Trial court erred in dismissing a complaint by stating that plaintiff’s multiple violations of a pre-trial order were willful or contumacious was not a proper analysis nor a written determination required by the decision in Kozel v. Ostendorf, 629 So.2d 817 (Fla. 1993).  Gordon v. Gatlin Commons Property Owners Association, Inc., 41 Fla. L. Weekly D2126 (Fla. 4th DCA Sept. 14, 2016).

 

Trial court erred in denying a motion to dismiss for failure to arbitrate because it did not make a decision as to whether a valid written agreement to arbitrate exists as required by section 682.03(7), Florida Statutes.  Cirrus Holdings USA, LLC v. Welch, 41 Fla. L. Weekly D2125 (Fla. 4th DCA Sept. 4, 2016).

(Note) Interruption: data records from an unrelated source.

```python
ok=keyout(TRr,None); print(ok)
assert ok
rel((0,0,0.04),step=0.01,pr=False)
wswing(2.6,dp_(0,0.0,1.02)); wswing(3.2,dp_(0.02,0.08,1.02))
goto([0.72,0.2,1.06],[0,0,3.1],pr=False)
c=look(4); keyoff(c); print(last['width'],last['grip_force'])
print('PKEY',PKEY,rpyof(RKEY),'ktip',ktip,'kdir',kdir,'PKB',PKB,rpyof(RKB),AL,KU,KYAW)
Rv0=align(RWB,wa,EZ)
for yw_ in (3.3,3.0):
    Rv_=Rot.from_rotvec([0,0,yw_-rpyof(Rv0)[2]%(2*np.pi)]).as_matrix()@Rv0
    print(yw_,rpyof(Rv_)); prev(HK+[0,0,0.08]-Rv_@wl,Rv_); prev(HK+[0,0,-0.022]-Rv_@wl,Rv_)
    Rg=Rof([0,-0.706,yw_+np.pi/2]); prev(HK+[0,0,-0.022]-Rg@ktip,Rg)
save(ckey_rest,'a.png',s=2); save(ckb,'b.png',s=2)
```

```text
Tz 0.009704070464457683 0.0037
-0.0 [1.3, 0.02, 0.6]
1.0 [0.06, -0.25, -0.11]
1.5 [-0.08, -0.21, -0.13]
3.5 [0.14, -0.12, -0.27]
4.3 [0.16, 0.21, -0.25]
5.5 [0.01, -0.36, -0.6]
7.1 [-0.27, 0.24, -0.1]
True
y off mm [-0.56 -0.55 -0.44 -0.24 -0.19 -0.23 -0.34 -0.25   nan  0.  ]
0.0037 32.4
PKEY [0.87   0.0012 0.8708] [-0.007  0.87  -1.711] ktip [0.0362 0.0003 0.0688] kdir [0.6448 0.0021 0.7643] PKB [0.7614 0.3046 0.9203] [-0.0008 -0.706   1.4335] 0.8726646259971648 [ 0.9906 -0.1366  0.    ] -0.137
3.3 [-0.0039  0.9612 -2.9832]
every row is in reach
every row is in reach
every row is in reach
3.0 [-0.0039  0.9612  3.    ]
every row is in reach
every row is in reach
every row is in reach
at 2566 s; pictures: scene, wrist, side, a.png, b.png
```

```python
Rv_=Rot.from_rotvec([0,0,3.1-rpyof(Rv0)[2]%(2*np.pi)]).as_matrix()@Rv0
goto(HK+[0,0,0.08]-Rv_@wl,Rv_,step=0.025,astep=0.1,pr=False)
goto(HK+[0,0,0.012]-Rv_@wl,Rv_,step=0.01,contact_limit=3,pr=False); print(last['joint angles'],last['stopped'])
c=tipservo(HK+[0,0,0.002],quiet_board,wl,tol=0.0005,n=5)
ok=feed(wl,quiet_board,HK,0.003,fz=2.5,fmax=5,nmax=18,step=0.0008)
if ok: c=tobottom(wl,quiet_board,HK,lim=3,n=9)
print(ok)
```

A resident is not bound by the arbitration clause in a nursing home contract which he did not sign because the third-party beneficiary doctrine applies to cases where a third-party is seeking to bind one of the contracting parties and does not enable two contracting parties to bind a third, non-signatory party. Mendez v. Hampton Court Nursing Center, LLC, 41 Fla. L. Weekly S394 (Fla. Sept. 22, 2016).

 

 

COLLECTIONS

 

 

 

CONSTITUTIONAL LAW

 

 

CONSUMER PROTECTION

 

DISCOVERY AND EVIDENCE

 

In asbestos exposure case, trial court abused its discretion in allowing three of plaintiff’s expert witnesses to testify because their testimony did not satisfy the standard in Daubert that their opinion had to be based upon reliable studies and data and establish a causal link.  Crane Co. v. Delisle, 41 Fla. L. Weekly D2133 (Fla. 4th DCA Sept. 14, 2016).

 

“[T]he trial court departed from the essential requirements of law in allowing the party to call the reporter as a witness without prior notice and without any showing that the reporter had any relevant testimony.”  Palm Beach Newspapers, LLC v. Colin, 41 Fla. L. Weekly D2125 (Fla. 4th DCA Sept. 14, 2016).

 

ESTATE PLANNING, GUARDIANSHIP AND PROBATE

 

 

 

INSURANCE

 

The circuit court sitting in its appellate capacity departed from the essential requirements of law in holding that an insurance company waive its right to litigate the reasonableness of medical bills by not specifically electing to use Medicare’s fee schedules in its policy.  Progressive Select Ins. Co. v. Emergency Physicians of Central Florida, LLP, 41 Fla. L. Weekly D2145 (Fla. 5th DCA Sept. 16, 2016).

 

In a response to a question certified by the Eleventh Judicial Circuit, The Florida Supreme Court held that a party cannot “challenge the validity of a life insurance policy after the two-year contestability period established by section 627.455 because of its creation through a [stranger-originated life insurance] STOLI scheme.”  Wells Fargo Bank, N.A. v. Pruco Life Ins. Co., 41 Fla. L. Weekly S403 (Fla. Sept. 22, 2016).

 

 

REAL PROPERTY

 

In mortgage foreclosure action, trial court abused its discretion in denying property owner’s motion for leave to amend her answer to raise affirmative defenses because it was the first time she filed such a motion and the affirmative defenses were properly pled.  Morgan v. Bank of New York Mellon, 41 Fla. L. Weekly D2157 (Fla. 1st DCA Sept. 19, 2016).